September 20, 2020. The Daily Reflector. By Ashley Huff.
September 20, 2020. Elizabeth City Daily Advance. By Ashley Huff.
From the moment we wake up in the morning to when we are relaxing after a long day, we are continuously exposed to news regarding health care mergers and acquisitions, legislation pertaining to the Affordable Care Act and, most recently, the status of the COVID-19 pandemic. As we navigate these new circumstances, it is imperative that we do not overlook other critical, existing developments in public health. Buried under 2020’s whirlwind of headlines is the sobering reality that obesity is still on the rise in the United States.
It is no secret that the rates of chronic disease have been increasing in our country over the last few decades. In fact, almost 50% of Americans have one or more chronic health conditions such as high blood pressure, type 2 diabetes, heart disease and certain cancers. Each of these comorbidities can be traced back to the steady rise in rates of obesity since the early 90s. Over two-thirds of American adults and nearly one-third of American children are currently classified as overweight or obese. When considering the foundation behind these statistics, evidence can be traced to one major lifestyle choice: what we eat.
People are drawn to what is fast and affordable. Fast food outlets have capitalized on this concept and turned it into an industry that oppresses the American public through poor nutrition. Whether you eat out or bring fast food home to eat, these time-saving meals come with a price. Convenience foods are loaded with saturated fats and sugar. Consumption of saturated fats increases the level of LDL, or “bad” cholesterol in the blood which collects on blood vessel walls over time. This build-up decreases the amount of blood that can reach the heart, leading to the development of heart disease, the number one cause of death in our country. Added sugars pack on the pounds without providing any nutritional benefit and can be found in products you may not expect such as pasta sauce, ketchup and frozen meals.
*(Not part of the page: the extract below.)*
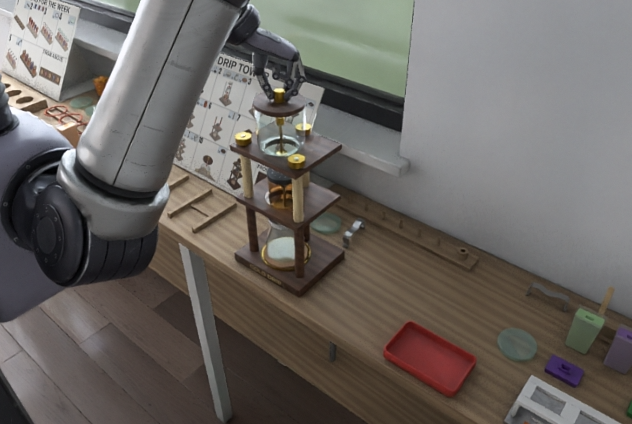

In addition to chronic diseases the so called “Western diet” has detrimental impacts on gut health and one’s immune system. This is critical now more than ever, because the good bacteria within our gut help us to digest food as well as help our immune system combat the infectious particles we may be exposed to. Consuming a diet high in sugar and fat is harmful to these good bacteria and will ultimately limit our bodies’ ability to protect us. Recent studies supported by the National Institutes of Health have produced evidence that support a correlation between poor eating choices and an increase in the prevalence of autoimmune diseases such as rheumatoid arthritis, multiple sclerosis, type 1 diabetes and inflammatory bowel disease.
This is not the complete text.